Pareene recalls Mayor Mike’s authoritarianism.

Over the course of the 2004 Republican National Convention in New York City, the New York Police Department arrested nearly 2,000 people at protests. The mass arrests were indiscriminate. Bystanders and journalists were among those hauled to a filthy bus depot terminal that served as a makeshift holding pen.

Hundreds of people were charged with minor crimes so that they could be kept in jail for the duration of the convention. A judge held the city in contempt of court for failing to abide by a state policy that gives people in jail the right to see a judge or be released within 24 hours. And the city lied about how long it took to process the fingerprints of its detainees. In the end, no serious charges were brought against anyone, because the entire point was to keep people off the streets while Bush and his friends enjoyed their parties, and to dissuade others from attempting any further disruption.

Even then, it was clear that the arrests were illegal. They were, as the civil rights attorney Norman Siegel put it at the time, “preventative detention.” The cops knew it, the city’s lawyers knew it even as they denied it, and the mayor knew it. I remember all this because I was there. I probably avoided arrest out of happenstance more than anything else. But most of the people who would go on to elect Michael Bloomberg to another two terms as mayor of New York City have probably forgotten the entire episode, because, like the mayor, they never really cared.

It took 10 years for the city to settle what the New York Civil Liberties Union described as “the largest protest settlement in history.” Bloomberg had been out of office for a few weeks when the settlement was announced. In his final term, he had used similar tactics against Occupy Wall Street.
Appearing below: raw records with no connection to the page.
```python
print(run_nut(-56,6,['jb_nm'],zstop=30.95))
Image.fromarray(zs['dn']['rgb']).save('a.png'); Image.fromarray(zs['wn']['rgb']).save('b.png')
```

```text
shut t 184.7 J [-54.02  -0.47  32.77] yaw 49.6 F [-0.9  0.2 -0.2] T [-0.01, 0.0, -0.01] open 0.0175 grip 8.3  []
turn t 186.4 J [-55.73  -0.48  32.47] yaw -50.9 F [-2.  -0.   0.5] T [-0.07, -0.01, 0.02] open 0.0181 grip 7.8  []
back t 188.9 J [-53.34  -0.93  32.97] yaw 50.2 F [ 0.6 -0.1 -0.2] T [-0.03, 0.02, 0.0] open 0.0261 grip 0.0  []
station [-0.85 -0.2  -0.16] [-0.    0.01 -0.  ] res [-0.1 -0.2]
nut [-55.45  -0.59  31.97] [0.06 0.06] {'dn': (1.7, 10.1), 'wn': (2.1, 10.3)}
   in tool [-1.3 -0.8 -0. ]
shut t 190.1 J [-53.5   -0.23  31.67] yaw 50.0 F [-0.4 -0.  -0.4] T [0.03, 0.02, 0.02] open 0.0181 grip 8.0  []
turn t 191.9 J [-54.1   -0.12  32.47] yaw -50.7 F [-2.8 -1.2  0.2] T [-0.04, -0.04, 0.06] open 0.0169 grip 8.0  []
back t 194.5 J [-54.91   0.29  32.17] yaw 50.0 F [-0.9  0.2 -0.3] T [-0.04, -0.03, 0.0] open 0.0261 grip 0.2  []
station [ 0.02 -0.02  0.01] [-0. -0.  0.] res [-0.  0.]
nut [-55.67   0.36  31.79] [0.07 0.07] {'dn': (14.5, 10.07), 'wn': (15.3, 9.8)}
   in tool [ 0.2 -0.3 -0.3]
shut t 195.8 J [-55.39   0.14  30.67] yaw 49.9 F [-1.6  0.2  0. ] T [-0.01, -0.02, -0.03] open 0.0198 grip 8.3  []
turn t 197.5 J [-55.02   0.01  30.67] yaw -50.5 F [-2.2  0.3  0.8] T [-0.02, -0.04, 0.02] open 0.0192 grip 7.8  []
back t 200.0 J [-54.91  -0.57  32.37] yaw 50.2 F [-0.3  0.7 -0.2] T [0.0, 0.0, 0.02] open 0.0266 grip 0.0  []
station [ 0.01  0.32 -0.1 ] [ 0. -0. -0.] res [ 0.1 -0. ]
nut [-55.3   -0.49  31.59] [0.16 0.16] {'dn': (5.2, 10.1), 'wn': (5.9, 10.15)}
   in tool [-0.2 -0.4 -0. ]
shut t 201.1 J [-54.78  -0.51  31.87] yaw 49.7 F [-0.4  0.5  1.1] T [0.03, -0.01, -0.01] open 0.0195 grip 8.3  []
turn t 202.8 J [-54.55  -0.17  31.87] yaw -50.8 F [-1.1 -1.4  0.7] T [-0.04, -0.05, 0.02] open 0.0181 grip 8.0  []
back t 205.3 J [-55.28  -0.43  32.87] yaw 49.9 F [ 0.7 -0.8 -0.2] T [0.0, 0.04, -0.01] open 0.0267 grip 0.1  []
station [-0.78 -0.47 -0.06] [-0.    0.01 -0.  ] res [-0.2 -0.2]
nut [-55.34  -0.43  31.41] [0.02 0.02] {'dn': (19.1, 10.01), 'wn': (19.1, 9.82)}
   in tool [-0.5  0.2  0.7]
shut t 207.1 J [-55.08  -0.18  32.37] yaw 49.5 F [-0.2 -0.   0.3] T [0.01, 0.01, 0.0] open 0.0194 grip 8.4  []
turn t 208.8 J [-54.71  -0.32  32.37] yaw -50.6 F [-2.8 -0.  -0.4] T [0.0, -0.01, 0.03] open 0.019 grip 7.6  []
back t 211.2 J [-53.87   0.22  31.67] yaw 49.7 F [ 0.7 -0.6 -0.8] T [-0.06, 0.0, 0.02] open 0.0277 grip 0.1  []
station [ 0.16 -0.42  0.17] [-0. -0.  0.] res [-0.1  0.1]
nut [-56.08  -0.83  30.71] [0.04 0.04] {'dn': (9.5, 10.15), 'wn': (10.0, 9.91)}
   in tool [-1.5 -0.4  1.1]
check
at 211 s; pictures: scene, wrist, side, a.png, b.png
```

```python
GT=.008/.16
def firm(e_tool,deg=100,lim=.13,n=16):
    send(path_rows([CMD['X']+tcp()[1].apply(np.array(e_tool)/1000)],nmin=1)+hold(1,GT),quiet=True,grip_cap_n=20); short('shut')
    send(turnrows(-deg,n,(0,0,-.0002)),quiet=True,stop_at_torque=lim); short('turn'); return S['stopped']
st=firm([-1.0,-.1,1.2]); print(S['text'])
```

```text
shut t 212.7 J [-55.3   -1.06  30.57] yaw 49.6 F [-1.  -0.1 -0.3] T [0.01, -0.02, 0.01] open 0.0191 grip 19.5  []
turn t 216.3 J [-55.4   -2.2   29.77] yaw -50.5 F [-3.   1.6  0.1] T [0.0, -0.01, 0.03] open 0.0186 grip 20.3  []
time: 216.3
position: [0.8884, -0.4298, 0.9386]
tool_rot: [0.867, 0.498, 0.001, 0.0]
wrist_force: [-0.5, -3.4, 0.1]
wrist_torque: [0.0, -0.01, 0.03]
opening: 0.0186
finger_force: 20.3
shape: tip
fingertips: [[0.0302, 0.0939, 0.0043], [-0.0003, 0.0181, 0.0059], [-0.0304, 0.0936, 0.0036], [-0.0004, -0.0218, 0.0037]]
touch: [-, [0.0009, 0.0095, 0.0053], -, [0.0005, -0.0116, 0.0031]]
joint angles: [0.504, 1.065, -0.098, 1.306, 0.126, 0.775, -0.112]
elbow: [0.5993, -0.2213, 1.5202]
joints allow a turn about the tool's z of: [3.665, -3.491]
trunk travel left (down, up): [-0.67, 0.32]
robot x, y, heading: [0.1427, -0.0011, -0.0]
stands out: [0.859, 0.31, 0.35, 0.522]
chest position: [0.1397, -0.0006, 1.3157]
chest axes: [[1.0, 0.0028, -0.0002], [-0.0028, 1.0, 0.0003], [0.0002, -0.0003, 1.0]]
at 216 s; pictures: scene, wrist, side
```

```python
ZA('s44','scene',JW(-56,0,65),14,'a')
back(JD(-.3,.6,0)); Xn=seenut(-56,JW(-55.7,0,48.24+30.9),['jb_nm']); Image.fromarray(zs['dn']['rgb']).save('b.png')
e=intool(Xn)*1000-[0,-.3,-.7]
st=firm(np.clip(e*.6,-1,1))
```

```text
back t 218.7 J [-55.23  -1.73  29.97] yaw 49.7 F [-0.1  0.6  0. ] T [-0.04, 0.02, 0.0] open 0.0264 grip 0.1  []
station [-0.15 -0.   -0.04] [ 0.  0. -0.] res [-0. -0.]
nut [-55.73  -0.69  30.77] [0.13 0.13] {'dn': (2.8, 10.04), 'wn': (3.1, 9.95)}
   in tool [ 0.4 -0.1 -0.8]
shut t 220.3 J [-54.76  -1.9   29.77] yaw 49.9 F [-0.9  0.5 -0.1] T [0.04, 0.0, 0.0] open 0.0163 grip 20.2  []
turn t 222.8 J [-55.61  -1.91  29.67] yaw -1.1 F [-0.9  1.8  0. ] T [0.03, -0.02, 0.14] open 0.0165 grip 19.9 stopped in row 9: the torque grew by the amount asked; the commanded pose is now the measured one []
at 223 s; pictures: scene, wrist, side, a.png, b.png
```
Occupy and the 2004 RNC were special events, which, to Bloomberg and his defenders, justified the bulldozing of civil liberties. But his entire mayoralty was defined less by these mass displays of authoritarian force than by the everyday abuses his police committed against millions of New Yorkers of color as part of his police department’s stop-and-frisk policy. The NYCLU reports that the NYPD made more than five million “stops” during Bloomberg’s 12 years in office. The overwhelming majority of those targeted were black or Latino.

When a federal judge finally ruled the NYPD’s tactics unconstitutional, Bloomberg essentially threw a tantrum, accusing her of being anti-cop and insinuating that she would have blood on her hands once the murder rate crawled back up. (The bad old days will return if we ever take our foot off the necks of black New Yorkers is a common refrain in New York politics, and it’s one Bloomberg was happy to endorse while campaigning for his third term alongside his predecessor, one Rudy Giuliani.)…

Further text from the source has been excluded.